L'histoire commence, comme souvent, à Tintagel, au château d'Ygerne et de Gorlois. Mais elle ne commence pas par l'arrivée d'un Uther métamorphosé. C'est Viviane, sœur d'Ygerne et grande prêtresse d'Avalon, qui vient lui rendre visite, en compagnie d'un vieux druide dénommé Merlin, et qui, apprend-il à Ygerne, est en fait son père.

Les descendants des romains sont en guerre contre les saxons, et leur chef actuel, Ambrosius Aurelianus, se rapproche de sa mort. Ambrosius est le Haut Roi, au dessus des autres rois de Grande Bretagne, et pour éviter que le pays ne sombre dans le chaos et les guerres internes, un nouveau Haut Roi doit prendre sa place. Le roi actuel n'ayant pas d'héritier, c'est l'un de ses lieutenants, Uther Pendragon, qui est pressenti comme son successeur ; et Viviane et Merlin pensent qu'une union entre Ygerne et Uther verrait naître un fils qui, devenant à son tour Haut Roi, pourrait amener dans le pays une paix durable.


Après cette entrevue, Viviane et Merlin repartis, Gorlois revient en sa demeure, pour apprendre à sa femme qu'effectivement, Ambrosius est mourant, et qu'il doit se rendre à la capitale pour, avec les autres généraux, voter pour désigner son successeur. Il propose à Ygerne de l'accompagner, et nous assistons donc au voyage de celle-ci, à ses états d'âmes résultant de la discussion avec Viviane et Merlin, et à sa première rencontre avec Uther…

Nous voyons le point de vue d'Ygerne, comme nous verrons ceux de Viviane, de Morgause, de Morgane et de Guenièvre : la particularité de ce livre est qu'il raconte l'histoire par les yeux de la gent féminine, qui, quoiqu'habituellement en retrait, tient un rôle incontournable et essentiel dans l'histoire.

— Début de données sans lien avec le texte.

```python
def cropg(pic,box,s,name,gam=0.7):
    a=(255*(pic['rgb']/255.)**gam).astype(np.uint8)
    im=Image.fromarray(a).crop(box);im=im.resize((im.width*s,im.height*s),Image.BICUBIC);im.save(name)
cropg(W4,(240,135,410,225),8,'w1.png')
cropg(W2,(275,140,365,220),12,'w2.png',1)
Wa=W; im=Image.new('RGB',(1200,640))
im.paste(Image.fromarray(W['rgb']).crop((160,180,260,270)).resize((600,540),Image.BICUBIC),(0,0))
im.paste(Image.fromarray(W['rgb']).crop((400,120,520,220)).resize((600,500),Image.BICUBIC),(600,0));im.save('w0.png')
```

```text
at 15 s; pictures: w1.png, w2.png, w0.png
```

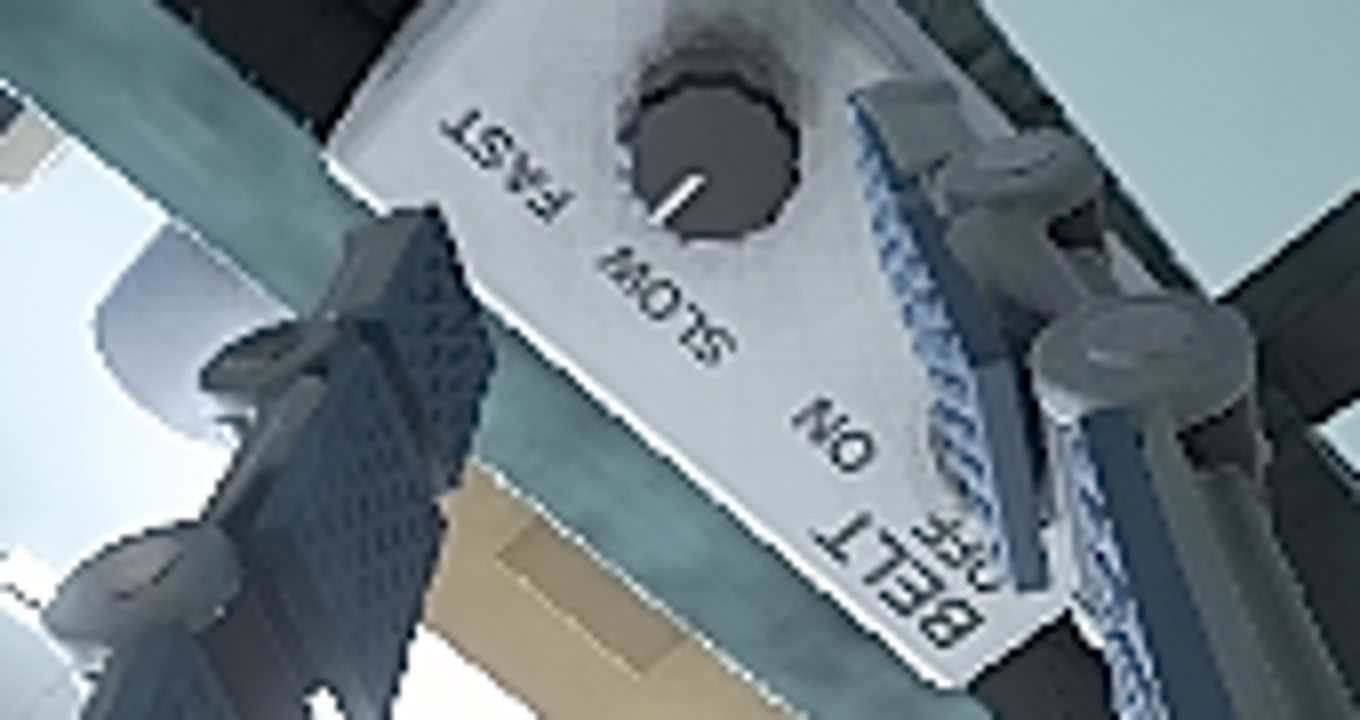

Or, il se trouve que, de ces femmes, seule Guenièvre est chrétienne. Viviane et Morgane, elles, sont prêtresses d'Avalon, et l'autre particularité de ce livre est donc de sortir en grande partie du point de vue chrétien qui, l'histoire étant écrite par les vainqueurs, domine très majoritairement la plupart des autres ouvrages à ce sujet.


Citation (Morgane)

Car il y a une chose que les prêtres ignorent, avec leur Dieu Unique, leur Vérité Unique : c'est qu'une histoire véridique n'existe pas. La vérité a plusieurs visages. Elle ressemble à l'ancienne route d'Avalon : elle dépend de notre volonté, de nos pensées, du but vers lequel nous tendons […]

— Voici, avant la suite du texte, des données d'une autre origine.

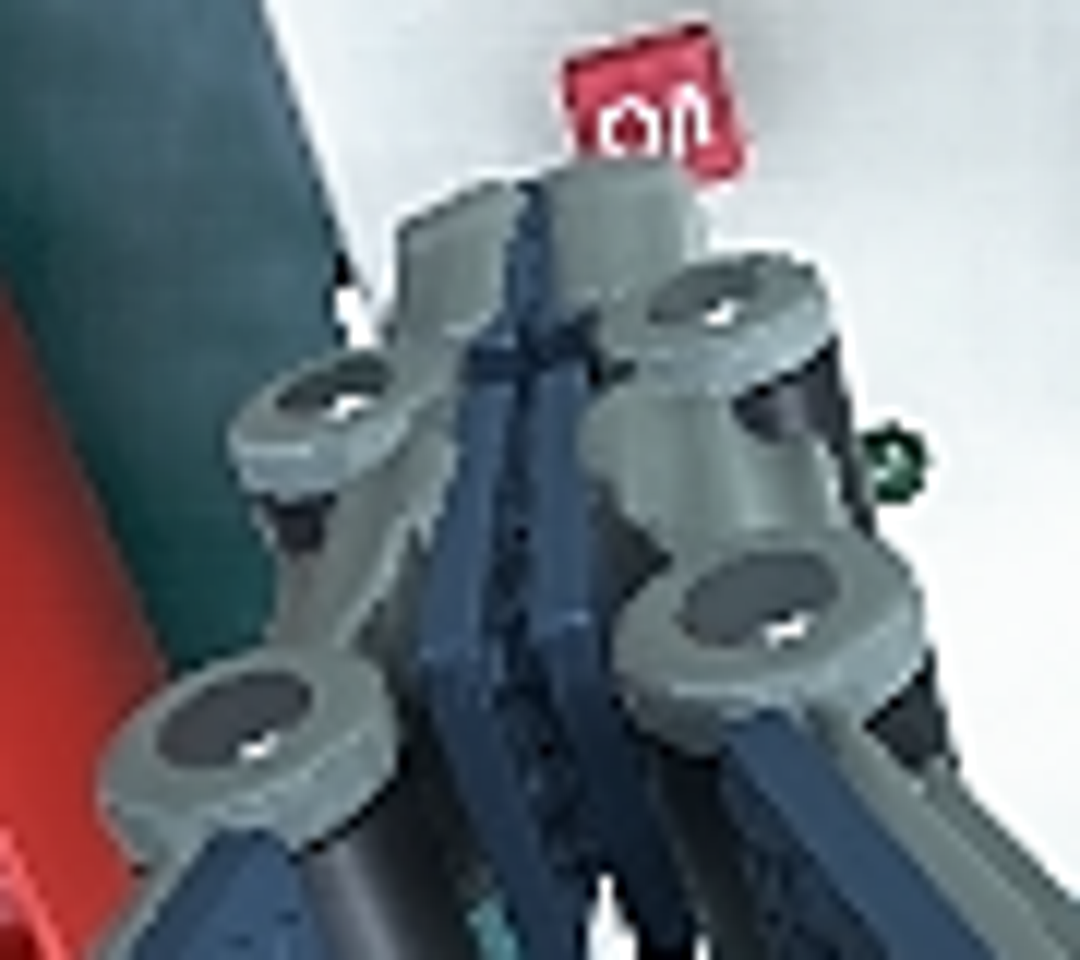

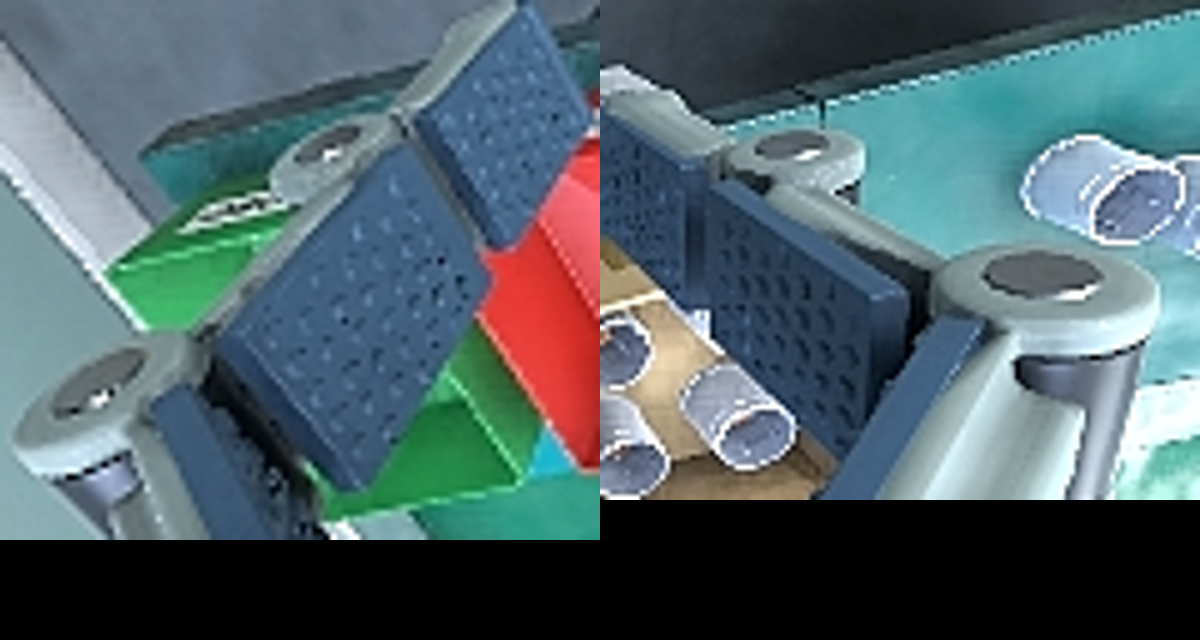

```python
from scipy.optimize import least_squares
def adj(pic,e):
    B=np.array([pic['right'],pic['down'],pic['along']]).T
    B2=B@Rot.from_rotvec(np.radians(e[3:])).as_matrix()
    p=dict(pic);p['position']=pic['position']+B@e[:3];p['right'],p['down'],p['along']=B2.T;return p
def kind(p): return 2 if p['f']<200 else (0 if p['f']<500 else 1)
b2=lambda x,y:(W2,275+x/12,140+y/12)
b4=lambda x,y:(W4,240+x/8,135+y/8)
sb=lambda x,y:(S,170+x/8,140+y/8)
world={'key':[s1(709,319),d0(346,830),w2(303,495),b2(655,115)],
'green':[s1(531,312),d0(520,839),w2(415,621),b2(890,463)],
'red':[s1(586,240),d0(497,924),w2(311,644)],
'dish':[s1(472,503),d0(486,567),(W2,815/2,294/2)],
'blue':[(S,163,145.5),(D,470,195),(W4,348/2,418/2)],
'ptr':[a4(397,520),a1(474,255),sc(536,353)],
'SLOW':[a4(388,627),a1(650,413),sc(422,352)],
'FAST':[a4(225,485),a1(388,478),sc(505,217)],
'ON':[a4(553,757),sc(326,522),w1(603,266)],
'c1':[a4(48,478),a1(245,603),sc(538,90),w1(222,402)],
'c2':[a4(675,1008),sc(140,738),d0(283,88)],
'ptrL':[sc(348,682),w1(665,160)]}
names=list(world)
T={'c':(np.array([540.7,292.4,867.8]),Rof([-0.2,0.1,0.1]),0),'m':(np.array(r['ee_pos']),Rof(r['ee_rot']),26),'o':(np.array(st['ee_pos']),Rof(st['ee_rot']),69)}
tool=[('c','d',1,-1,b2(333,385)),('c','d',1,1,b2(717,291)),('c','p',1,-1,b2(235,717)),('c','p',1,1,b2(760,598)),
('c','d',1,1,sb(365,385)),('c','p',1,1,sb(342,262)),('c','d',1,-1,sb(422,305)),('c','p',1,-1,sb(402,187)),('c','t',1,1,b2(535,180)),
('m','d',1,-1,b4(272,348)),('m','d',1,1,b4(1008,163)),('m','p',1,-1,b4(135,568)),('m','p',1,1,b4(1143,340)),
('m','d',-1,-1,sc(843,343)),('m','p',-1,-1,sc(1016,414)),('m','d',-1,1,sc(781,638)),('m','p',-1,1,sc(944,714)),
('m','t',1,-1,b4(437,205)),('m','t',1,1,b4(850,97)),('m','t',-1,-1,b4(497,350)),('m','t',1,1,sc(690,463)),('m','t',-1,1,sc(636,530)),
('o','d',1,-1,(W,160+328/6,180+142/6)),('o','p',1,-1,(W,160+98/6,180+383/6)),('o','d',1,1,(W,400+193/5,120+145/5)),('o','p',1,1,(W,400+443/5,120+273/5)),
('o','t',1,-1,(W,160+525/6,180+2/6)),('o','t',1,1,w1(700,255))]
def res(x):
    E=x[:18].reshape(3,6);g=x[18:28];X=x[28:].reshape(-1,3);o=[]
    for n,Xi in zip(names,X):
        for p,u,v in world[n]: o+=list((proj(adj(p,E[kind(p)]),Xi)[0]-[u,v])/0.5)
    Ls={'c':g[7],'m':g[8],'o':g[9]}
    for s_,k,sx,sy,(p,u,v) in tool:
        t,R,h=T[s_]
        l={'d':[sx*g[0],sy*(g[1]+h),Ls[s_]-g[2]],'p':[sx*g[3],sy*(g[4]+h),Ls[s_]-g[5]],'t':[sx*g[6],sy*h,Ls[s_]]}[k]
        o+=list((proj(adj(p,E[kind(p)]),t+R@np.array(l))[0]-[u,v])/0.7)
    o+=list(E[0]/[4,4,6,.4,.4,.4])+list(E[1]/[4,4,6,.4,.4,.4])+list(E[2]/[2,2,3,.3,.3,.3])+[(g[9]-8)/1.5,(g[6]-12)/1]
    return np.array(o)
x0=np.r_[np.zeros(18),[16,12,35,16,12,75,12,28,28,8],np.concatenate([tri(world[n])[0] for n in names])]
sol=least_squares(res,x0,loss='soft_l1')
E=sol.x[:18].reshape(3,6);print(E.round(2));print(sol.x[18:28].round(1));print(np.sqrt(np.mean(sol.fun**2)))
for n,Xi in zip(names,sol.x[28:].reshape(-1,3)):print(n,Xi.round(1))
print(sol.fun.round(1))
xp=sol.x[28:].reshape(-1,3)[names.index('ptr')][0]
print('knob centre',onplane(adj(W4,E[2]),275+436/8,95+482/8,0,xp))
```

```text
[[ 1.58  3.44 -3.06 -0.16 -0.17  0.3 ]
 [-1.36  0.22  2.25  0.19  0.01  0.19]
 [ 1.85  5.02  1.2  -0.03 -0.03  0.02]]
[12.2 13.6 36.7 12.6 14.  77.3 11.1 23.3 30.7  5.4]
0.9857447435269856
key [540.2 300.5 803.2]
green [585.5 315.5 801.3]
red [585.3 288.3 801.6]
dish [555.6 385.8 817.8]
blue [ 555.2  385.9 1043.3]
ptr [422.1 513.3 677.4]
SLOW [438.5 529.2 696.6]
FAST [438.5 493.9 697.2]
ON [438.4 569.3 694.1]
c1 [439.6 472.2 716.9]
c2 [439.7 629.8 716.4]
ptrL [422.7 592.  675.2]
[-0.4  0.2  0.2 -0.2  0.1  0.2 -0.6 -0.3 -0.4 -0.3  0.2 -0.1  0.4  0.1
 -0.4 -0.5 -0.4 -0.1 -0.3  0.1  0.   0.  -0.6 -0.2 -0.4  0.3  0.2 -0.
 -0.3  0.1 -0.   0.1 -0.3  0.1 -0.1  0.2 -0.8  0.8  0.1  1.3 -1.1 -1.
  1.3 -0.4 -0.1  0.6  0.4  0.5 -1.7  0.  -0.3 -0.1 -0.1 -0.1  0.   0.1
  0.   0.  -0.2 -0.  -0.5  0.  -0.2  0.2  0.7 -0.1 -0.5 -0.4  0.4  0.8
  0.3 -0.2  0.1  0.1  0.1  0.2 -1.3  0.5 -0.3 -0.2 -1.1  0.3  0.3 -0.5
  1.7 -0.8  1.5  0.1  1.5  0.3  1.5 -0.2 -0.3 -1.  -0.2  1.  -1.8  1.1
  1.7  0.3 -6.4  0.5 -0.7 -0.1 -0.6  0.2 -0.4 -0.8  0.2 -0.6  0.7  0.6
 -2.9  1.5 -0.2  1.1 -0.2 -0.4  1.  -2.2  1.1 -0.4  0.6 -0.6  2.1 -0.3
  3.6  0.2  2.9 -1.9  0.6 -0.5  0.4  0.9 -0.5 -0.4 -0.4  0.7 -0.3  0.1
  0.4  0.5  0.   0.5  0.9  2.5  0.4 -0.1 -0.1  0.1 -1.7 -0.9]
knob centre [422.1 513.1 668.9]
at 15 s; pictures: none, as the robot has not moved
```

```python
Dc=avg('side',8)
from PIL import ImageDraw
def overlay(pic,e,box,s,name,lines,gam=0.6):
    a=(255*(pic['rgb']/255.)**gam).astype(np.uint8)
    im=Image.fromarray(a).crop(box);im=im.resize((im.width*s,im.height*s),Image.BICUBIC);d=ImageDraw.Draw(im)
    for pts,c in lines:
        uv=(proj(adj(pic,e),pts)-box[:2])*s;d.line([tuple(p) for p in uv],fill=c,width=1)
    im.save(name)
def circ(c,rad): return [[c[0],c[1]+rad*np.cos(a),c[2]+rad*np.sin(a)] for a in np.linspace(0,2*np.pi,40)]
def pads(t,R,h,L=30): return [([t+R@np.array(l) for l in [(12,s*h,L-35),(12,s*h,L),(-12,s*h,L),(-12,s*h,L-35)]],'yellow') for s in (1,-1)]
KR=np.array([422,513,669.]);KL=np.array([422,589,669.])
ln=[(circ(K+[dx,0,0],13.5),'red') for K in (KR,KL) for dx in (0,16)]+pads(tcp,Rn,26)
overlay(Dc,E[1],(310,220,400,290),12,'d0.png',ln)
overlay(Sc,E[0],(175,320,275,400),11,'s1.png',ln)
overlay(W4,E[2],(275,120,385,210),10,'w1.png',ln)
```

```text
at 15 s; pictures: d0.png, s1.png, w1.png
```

Morgane est clairement le personnage principal du roman. D'abord parce que, enfant à Tintagel lors de l'arrivée de Viviane, elle est la seule personne présente à peu près du début à la fin de l'histoire (quoiqu'elle ne soit, bien sûr, pas systématiquement présente dans chaque scène, loin de là). Ensuite parce qu'elle est l'interlocutrice privilégiée : si le gros de l'histoire est rédigé à la troisième personne, quelques passages, comme celui dont provient l'extrait ci-dessus, sont signalés comme étant des propos tenus au lecteur par Morgane elle-même, et rapportés à la première personne.

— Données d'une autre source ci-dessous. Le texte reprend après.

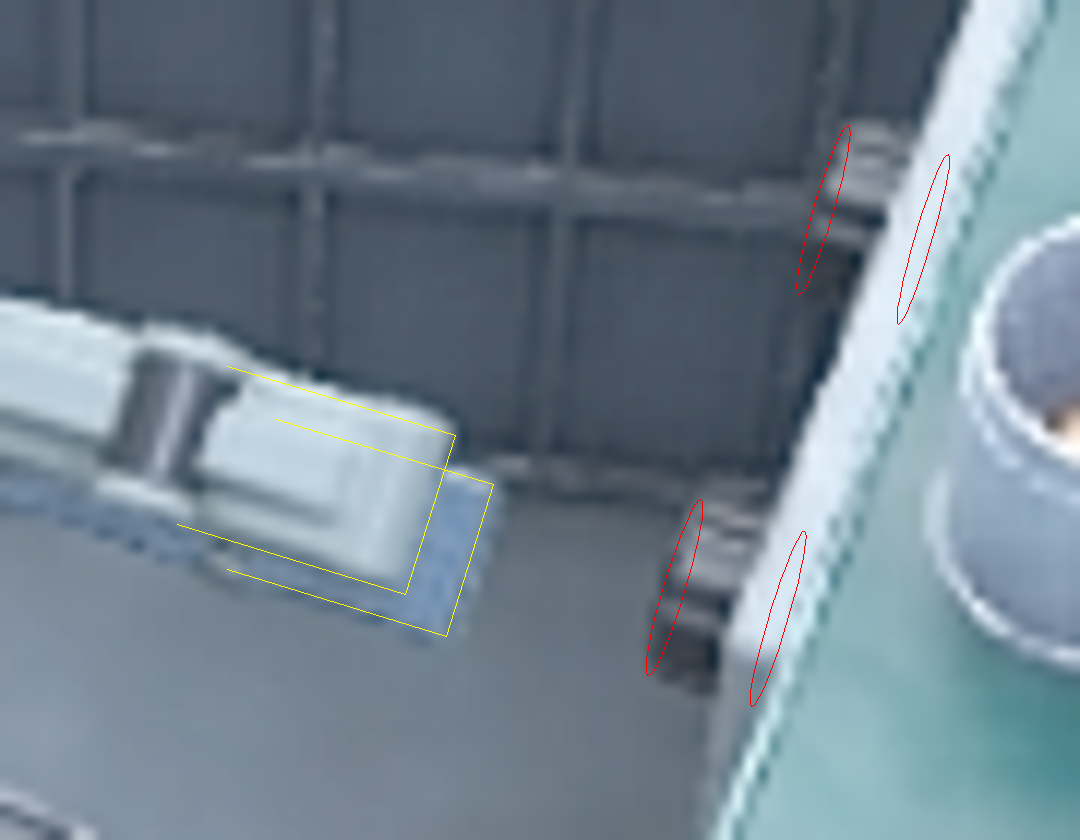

Or, Morgane, prêtresse d'Avalon, fidèle à la foi druidique, est un personnage qui, sous la plume des chrétiens et de ceux qui s'en sont inspirés, a été particulièrement diabolisé. Nous retrouvons ici ses convictions et ses doutes, ses élans et ses erreurs, qui rendent un bien meilleur hommage à ce personnage, beaucoup plus intéressant qu'on ne nous le rapporte souvent.


Bien sûr, ne vous attendez pas à d'épiques scènes de batailles : comme les femmes de l'époque, il nous faut souvent, en lisant ce livre, regarder les chevaliers partir au loin, tout en demeurant en arrière. Ne vous attendez pas non plus à une quête du Saint Graal s'étalant d'un bout à l'autre du roman : en fait, la plupart des légendes autour de la Table Ronde ne concernaient en rien la coupe sacrée, et le plus gros de l'histoire se déroule donc sans qu'il en soit fait mention.

Mais vous trouverez, en revanche, un bel aperçu des croyances de l'époque : fées, dons de voyances, charmes et filtres d'amours, feux de Beltane… tout ce qu'il faut, j'espère, pour vous faire apprécier cette œuvre.